Дело серьезное, подумал Панин. По Наталье не видно, но парень влюблен по уши.
Понял это не только Дима, поняла и Светка.
Когда первого числа Наташа и Леша уехали, Света сидела у Панина в комнате в углу дивана, уголки губ опущены, в глазах грусть и зависть:
– И как это Наташке так удалось его окрутить?
– Не плачь, будет и на твоей улице праздник...
– сказал Дима.
36
Дима снился кошмар, кошмары мучили его часто, он просыпался в холодном поту, в страхе, но что именно его испугало, вспомнить не мог.
А тут он шел по густому лесу ночью, и вошел в дом, там никого не было, стены были бревенчатые, а на столе горела свеча. Дима подумал, что время спать, задул свечу и лег, но было страшно, что-то шумело за окном, кто-то как будто ходил, и этот кто-то был опасен. Надо было убежать, но Дима не мог пошевелиться.

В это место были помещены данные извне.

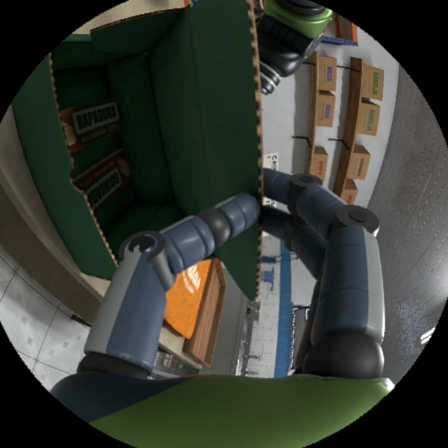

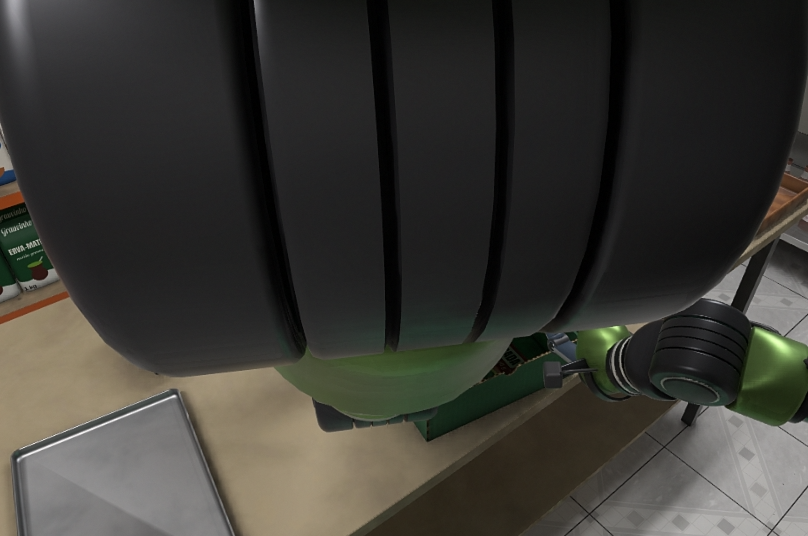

Это ничего, это мне страшно, потому что я один, и вдруг вспомнил, что он не может быть тут один, где-то должна быть Света.

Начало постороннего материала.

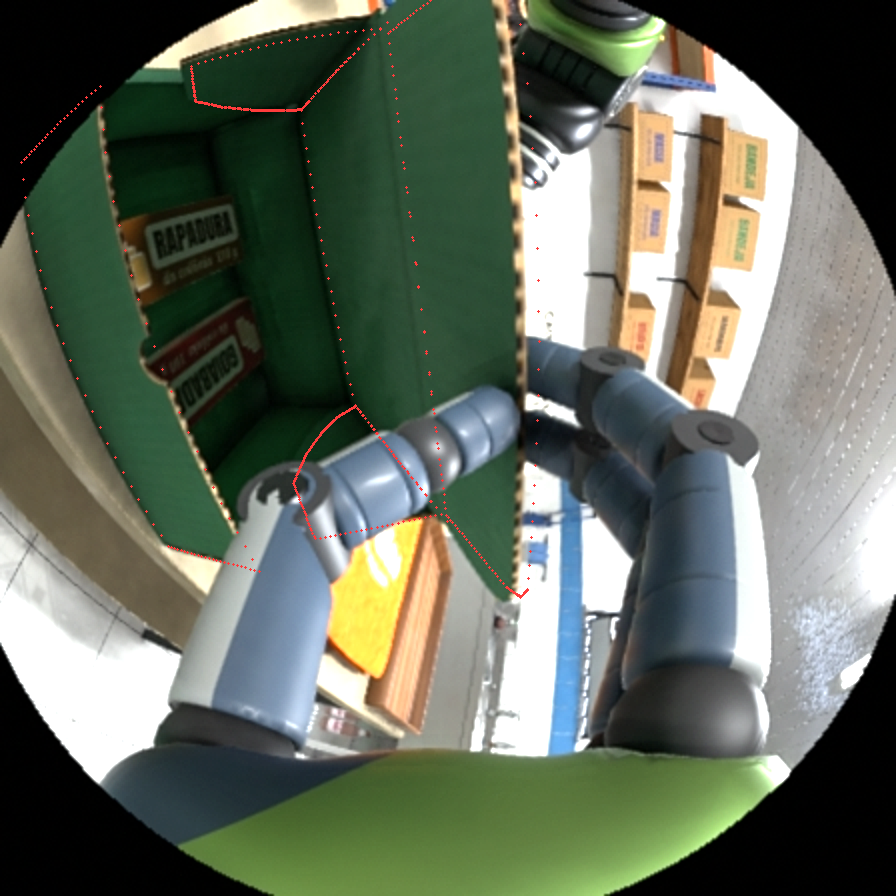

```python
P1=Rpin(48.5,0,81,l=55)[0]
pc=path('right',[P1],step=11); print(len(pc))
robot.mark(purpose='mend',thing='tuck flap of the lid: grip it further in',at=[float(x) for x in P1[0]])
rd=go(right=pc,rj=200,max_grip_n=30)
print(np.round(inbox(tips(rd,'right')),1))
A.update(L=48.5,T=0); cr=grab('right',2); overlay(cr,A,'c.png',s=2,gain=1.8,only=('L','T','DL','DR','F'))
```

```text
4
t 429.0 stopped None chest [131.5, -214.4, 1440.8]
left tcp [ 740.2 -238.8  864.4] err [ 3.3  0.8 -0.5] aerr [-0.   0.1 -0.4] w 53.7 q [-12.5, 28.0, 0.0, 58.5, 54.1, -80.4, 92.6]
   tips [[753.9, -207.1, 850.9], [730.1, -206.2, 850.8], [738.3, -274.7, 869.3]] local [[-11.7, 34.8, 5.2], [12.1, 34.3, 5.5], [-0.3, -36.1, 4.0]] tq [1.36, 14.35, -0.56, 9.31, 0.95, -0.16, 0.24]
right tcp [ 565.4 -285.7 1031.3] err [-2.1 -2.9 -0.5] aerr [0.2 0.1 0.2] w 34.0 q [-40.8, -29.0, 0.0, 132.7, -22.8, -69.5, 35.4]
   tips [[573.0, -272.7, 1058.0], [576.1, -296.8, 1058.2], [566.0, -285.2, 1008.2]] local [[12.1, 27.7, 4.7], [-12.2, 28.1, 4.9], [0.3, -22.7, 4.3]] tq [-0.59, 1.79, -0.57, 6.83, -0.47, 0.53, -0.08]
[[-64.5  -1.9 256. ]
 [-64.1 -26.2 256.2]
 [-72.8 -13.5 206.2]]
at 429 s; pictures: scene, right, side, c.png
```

– В соседней комнате, - вслух во сне сказал Дима и открыл глаза. За окном шумел ветер, и на потолке метались смутные тени ветвей деревьев, освещенные фонарем.
Тревога его не проходила. Он встал и через коридор на цыпочках подошел к двери комнаты, где спала Светлана, услышал стоны и потом сильный вскрик.
Дима осторожно постучался и вошел. Света лежала на кровати, одеяло на полу, и она стонала, а потом вдруг передернулась.
– Света, Света, - позвал Дима. Он хотел разбудить её раньше, чем подойдет, чтобы она не испугалась. Но девочка не просыпалась. Он подошел, положил руку ей на лоб. Лоб полыхал, щеки раскраснелись, и она не просыпаясь, стонала и металась.
Дима вышел, включил свет на кухне, долго шарил в аптеке. Нашел таблетку анальгина, подогрел чайник, налили теплого чая, размешал сахар.
Когда он подошел к кровати, Света открыла глаза,
– Пить, - попросила она.
Дима поднял ей голову, попытался всунуть таблетку в рот, но понял, что Светлана её не проглотит. Тогда он вернулся на кухню, раздробил таблетку, растворил её в сладком чае и дал Свете выпить.